Funding cuts, economy result in more West Nile virus cases

Government spending cuts and a difficult economy are two factors in the increased spread of West Nile virus via mosquitoes this year, according to new reports.

In Florida, the Lee County Mosquito Control District has lost 13 percent of its revenue since 2007. The nation's largest mosquito control district experienced a drop of tax revenue from $16 million in 2007 to $13.1 million in 2012 because of the real estate bust, USA Today reports.

Budget cuts in mosquito control programs also occurred this year in Nevada, Delaware, West Virginia, Colorado and North Carolina.

The Washoe County Health District in Reno, Nevada, experienced a budget cut from $6.9 million to $5.8 million, dropping the number of employees in its mosquito team to just three. Delaware's Mosquito Control Section experienced a budget slash of 25 percent in the last three years. Kanawha County, West Virginia, has the equipment, traps, nets and microscopes to fight mosquitoes, but after losing its funding several years ago, there are no trained people to use the equipment, according to USA Today.
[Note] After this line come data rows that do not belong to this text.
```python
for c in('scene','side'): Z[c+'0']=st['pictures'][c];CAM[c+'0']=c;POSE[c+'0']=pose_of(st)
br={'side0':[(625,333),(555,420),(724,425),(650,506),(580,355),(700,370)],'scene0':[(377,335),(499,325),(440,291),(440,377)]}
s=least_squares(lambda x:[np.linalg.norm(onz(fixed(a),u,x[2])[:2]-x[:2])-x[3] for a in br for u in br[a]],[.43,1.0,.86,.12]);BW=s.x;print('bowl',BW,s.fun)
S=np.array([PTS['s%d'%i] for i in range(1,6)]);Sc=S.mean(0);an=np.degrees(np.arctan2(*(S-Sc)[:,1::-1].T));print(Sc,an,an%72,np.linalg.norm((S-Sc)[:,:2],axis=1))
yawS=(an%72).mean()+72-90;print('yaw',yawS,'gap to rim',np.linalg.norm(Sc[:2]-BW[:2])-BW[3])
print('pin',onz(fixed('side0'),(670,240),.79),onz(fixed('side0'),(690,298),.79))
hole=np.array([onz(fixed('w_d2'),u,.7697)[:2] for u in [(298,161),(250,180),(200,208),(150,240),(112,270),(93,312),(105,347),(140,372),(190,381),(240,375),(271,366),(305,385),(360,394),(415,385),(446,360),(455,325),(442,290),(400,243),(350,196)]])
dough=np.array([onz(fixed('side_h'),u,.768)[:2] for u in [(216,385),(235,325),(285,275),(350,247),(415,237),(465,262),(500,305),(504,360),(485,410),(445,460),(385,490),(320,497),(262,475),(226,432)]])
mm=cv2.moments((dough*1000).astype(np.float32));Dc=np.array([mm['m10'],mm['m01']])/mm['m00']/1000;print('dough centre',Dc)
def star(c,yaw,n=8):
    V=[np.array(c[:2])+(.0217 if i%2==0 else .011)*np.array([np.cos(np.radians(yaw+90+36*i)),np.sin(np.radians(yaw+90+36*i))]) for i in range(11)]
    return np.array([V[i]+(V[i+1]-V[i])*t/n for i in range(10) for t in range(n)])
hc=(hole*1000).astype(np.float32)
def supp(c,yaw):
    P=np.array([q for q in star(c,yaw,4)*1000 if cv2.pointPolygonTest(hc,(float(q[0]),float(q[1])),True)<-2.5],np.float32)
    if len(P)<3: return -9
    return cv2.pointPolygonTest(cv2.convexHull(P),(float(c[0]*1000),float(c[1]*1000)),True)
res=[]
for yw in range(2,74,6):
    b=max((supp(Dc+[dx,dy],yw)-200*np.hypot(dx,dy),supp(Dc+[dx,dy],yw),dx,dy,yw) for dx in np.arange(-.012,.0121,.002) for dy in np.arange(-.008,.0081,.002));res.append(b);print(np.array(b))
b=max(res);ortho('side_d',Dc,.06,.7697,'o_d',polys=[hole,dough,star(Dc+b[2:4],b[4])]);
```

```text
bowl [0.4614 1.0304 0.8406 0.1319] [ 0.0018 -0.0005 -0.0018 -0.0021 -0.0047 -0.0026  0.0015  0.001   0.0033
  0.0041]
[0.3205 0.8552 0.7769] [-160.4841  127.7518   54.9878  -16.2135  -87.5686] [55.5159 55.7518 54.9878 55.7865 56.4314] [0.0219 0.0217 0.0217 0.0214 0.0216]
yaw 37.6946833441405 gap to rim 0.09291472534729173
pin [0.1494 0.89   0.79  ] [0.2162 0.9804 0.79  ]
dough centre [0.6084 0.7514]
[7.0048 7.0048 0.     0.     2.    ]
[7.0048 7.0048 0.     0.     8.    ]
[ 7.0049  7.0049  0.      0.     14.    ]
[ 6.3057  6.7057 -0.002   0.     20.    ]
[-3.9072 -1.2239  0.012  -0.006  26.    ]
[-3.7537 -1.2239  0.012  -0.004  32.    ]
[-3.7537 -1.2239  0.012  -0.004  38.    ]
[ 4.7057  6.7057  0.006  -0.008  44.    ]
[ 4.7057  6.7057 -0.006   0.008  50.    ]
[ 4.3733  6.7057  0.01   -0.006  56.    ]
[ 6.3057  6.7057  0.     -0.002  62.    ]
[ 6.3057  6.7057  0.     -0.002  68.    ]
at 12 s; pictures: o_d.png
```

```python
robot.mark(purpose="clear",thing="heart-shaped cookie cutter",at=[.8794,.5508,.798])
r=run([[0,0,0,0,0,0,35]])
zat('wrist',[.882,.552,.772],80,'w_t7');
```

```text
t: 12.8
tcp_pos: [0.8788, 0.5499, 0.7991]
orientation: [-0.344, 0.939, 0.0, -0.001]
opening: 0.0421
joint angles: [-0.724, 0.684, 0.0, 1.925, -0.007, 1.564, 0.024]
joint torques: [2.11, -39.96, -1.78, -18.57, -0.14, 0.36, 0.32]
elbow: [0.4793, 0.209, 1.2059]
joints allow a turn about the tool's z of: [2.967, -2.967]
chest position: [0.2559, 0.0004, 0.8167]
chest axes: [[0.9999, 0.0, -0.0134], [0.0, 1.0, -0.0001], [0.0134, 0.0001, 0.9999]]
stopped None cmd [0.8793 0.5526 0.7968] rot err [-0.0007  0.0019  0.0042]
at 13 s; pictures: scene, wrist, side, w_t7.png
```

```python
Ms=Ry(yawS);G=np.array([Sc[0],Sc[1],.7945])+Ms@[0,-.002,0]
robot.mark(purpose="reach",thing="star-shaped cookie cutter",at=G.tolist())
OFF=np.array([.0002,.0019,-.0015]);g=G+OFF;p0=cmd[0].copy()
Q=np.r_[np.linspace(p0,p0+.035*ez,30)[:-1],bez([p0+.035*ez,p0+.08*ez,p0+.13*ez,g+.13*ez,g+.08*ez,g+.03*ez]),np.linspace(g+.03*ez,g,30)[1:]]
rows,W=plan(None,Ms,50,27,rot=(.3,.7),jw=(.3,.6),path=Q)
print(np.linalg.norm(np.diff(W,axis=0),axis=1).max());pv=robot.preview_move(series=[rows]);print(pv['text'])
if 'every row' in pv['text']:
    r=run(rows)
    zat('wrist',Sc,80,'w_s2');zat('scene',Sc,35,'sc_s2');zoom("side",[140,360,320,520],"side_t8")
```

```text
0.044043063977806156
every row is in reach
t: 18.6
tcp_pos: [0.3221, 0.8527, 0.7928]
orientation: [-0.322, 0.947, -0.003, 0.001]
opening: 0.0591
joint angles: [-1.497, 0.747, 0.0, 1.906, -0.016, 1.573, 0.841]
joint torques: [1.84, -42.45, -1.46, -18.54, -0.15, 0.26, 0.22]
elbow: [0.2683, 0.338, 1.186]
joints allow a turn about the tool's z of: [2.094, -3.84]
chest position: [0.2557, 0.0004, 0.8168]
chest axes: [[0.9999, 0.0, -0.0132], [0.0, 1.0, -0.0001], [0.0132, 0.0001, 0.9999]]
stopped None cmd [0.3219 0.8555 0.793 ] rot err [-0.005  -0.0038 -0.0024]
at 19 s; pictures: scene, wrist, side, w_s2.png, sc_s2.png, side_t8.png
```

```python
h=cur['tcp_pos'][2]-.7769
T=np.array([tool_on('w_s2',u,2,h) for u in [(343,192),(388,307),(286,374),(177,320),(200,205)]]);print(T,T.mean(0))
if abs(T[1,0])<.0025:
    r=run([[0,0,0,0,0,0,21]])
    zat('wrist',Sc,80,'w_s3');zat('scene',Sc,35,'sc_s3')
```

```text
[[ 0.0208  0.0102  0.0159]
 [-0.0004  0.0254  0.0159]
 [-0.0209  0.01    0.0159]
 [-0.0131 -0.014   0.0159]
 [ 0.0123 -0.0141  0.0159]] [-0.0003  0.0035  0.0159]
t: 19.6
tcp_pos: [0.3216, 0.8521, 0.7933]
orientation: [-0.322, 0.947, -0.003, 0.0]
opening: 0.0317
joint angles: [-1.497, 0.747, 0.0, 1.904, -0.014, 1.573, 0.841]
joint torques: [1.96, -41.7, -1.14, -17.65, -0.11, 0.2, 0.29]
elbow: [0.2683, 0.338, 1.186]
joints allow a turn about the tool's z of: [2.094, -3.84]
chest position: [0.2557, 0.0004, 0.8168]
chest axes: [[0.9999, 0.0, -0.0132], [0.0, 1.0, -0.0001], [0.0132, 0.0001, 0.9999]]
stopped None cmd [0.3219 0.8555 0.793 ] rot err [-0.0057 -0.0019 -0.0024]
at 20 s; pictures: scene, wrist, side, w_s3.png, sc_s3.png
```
Fort Collins, Colorado, had its mosquito abatement budget cut by one-third in 2011 and stopped all storm-drain inspections and treatments, while North Carolina's entire Public Pest Management Section was laid off in July 2011.

Due to home foreclosures in California, more swimming pools have gone unmaintained, leading to mosquito breeding grounds that can produce millions of mosquitoes weekly, USA Today reports.

According to the Centers for Disease Control and Prevention, the number of reported West Nile virus cases stands at 1,221, much higher than the 2011 total of 53 by mid-August.